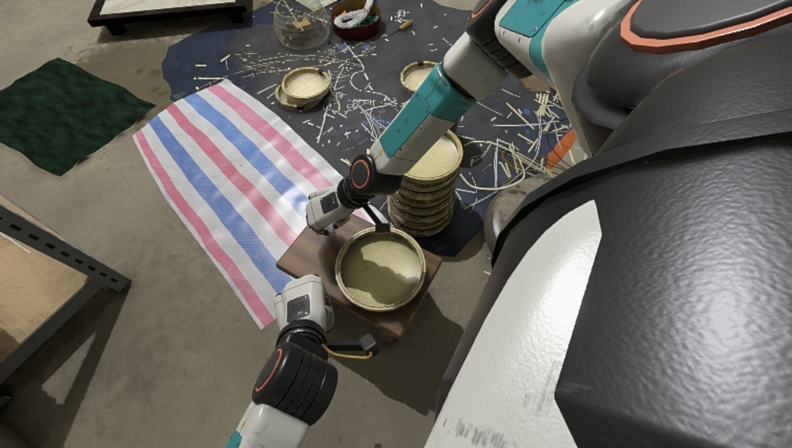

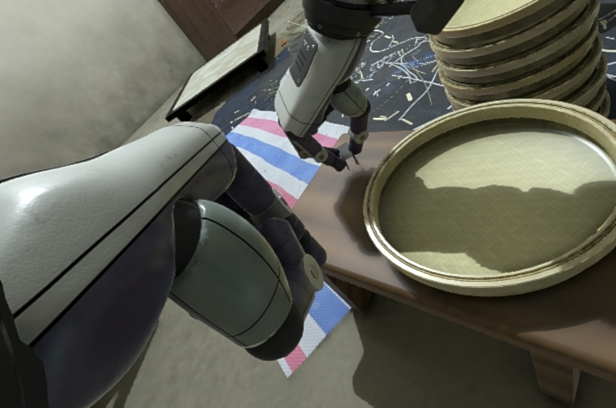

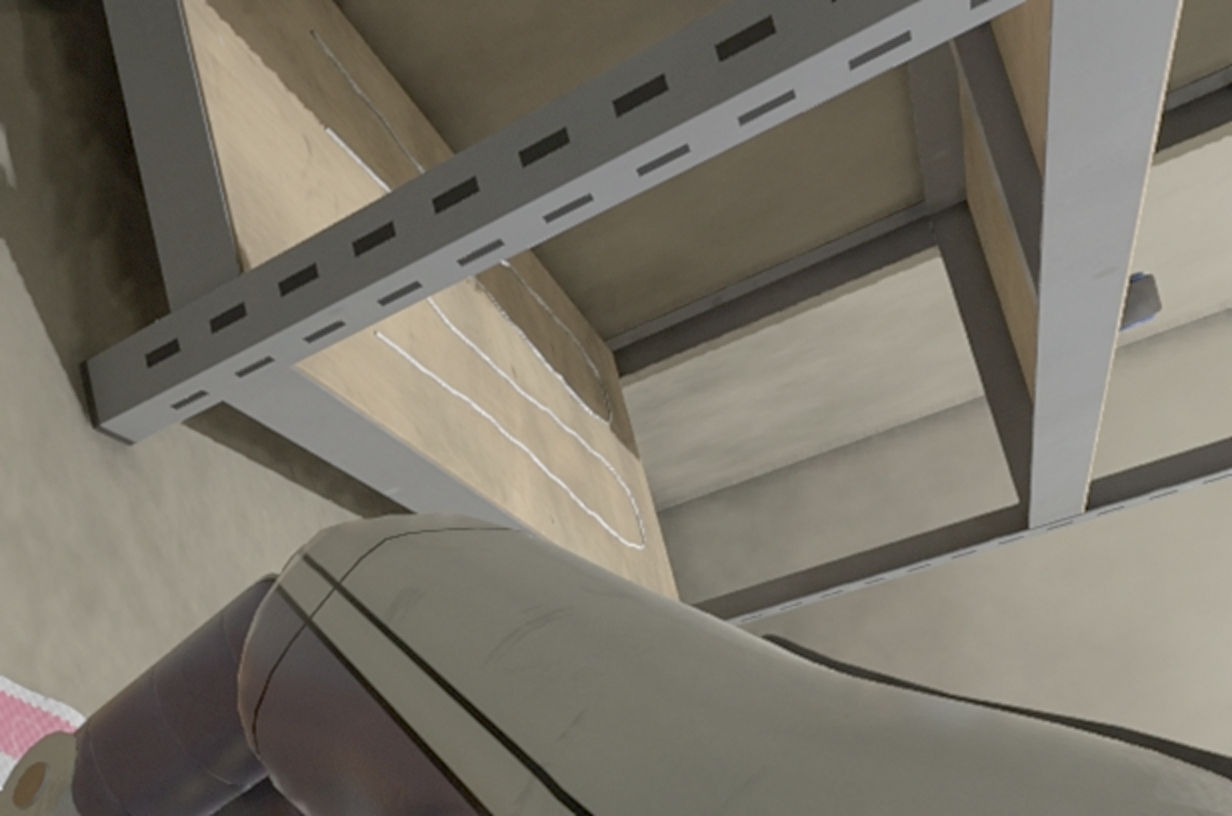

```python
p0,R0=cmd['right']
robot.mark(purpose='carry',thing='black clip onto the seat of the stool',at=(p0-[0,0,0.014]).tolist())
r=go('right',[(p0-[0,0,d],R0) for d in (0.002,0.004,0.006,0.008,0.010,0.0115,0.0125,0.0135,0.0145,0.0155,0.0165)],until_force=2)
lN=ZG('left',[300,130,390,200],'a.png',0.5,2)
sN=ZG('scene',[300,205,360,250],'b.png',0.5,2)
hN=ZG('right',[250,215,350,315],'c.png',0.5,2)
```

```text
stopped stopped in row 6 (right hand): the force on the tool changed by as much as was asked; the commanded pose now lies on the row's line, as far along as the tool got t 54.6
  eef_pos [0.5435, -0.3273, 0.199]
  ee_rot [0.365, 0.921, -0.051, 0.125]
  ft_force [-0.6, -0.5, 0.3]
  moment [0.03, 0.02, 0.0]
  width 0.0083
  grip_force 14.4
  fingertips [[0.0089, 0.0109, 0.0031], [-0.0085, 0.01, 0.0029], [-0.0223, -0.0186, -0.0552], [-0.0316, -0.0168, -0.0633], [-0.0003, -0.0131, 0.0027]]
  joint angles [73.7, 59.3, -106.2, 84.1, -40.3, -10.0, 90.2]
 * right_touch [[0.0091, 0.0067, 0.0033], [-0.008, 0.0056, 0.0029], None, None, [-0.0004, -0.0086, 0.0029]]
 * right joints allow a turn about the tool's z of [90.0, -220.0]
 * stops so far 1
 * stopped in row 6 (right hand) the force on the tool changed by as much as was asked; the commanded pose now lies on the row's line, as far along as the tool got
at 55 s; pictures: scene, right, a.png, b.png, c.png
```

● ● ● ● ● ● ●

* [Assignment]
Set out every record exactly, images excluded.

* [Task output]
```python
p0,R0=cmd['right']
robot.mark(purpose='carry',thing='black clip onto the seat of the stool',at=(p0-[0,0,0.014]).tolist())
r=go('right',[(p0-[0,0,d],R0) for d in (0.002,0.004,0.006,0.008,0.010,0.0115,0.0125,0.0135,0.0145,0.0155,0.0165)],until_force=2)
lN=ZG('left',[300,130,390,200],'a.png',0.5,2)
sN=ZG('scene',[300,205,360,250],'b.png',0.5,2)
hN=ZG('right',[250,215,350,315],'c.png',0.5,2)
```

```text
stopped stopped in row 6 (right hand): the force on the tool changed by as much as was asked; the commanded pose now lies on the row's line, as far along as the tool got t 54.6
  eef_pos [0.5435, -0.3273, 0.199]
  ee_rot [0.365, 0.921, -0.051, 0.125]
  ft_force [-0.6, -0.5, 0.3]
  moment [0.03, 0.02, 0.0]
  width 0.0083
  grip_force 14.4
  fingertips [[0.0089, 0.0109, 0.0031], [-0.0085, 0.01, 0.0029], [-0.0223, -0.0186, -0.0552], [-0.0316, -0.0168, -0.0633], [-0.0003, -0.0131, 0.0027]]
  joint angles [73.7, 59.3, -106.2, 84.1, -40.3, -10.0, 90.2]
 * right_touch [[0.0091, 0.0067, 0.0033], [-0.008, 0.0056, 0.0029], None, None, [-0.0004, -0.0086, 0.0029]]
 * right joints allow a turn about the tool's z of [90.0, -220.0]
 * stops so far 1
 * stopped in row 6 (right hand) the force on the tool changed by as much as was asked; the commanded pose now lies on the row's line, as far along as the tool got
at 55 s; pictures: scene, right, a.png, b.png, c.png
```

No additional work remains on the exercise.